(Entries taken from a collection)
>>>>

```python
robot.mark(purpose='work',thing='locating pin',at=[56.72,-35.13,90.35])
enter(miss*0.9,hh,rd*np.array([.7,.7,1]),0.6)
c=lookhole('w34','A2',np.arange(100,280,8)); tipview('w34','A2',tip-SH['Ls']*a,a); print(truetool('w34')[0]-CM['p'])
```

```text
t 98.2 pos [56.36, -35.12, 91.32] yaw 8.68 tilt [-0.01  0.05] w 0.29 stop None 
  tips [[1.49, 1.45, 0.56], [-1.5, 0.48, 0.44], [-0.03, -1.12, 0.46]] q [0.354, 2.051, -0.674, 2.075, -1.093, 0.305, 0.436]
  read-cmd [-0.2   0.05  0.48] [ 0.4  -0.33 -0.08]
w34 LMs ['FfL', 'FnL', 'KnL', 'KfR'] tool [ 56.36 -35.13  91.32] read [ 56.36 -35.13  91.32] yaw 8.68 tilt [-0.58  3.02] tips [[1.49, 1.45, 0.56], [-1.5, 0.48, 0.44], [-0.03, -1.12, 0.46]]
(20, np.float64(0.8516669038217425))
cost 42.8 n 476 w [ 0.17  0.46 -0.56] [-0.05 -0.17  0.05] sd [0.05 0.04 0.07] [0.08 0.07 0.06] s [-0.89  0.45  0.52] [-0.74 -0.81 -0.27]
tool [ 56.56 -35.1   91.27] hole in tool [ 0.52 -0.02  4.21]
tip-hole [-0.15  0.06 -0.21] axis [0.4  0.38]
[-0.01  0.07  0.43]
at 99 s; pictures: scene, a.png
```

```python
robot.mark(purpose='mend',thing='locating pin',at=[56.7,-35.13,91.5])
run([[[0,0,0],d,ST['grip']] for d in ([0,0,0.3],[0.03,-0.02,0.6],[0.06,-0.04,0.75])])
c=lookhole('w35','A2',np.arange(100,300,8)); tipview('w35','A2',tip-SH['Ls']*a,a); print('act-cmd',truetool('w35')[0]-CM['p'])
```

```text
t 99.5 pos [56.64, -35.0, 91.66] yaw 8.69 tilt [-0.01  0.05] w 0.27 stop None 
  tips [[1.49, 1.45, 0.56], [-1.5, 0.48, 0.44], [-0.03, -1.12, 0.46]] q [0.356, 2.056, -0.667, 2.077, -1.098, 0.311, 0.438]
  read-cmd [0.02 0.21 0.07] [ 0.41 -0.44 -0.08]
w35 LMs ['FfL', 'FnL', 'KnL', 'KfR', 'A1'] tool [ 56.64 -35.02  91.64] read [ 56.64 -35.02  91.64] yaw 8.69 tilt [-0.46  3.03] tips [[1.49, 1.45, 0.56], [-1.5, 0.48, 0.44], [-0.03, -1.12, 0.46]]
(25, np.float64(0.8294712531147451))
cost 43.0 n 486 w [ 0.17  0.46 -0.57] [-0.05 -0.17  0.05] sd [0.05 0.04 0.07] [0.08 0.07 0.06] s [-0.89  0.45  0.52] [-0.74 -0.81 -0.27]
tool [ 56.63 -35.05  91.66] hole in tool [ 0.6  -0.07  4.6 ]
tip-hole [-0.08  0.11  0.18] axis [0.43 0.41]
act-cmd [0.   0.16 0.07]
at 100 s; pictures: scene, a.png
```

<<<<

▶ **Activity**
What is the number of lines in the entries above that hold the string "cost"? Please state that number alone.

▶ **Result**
2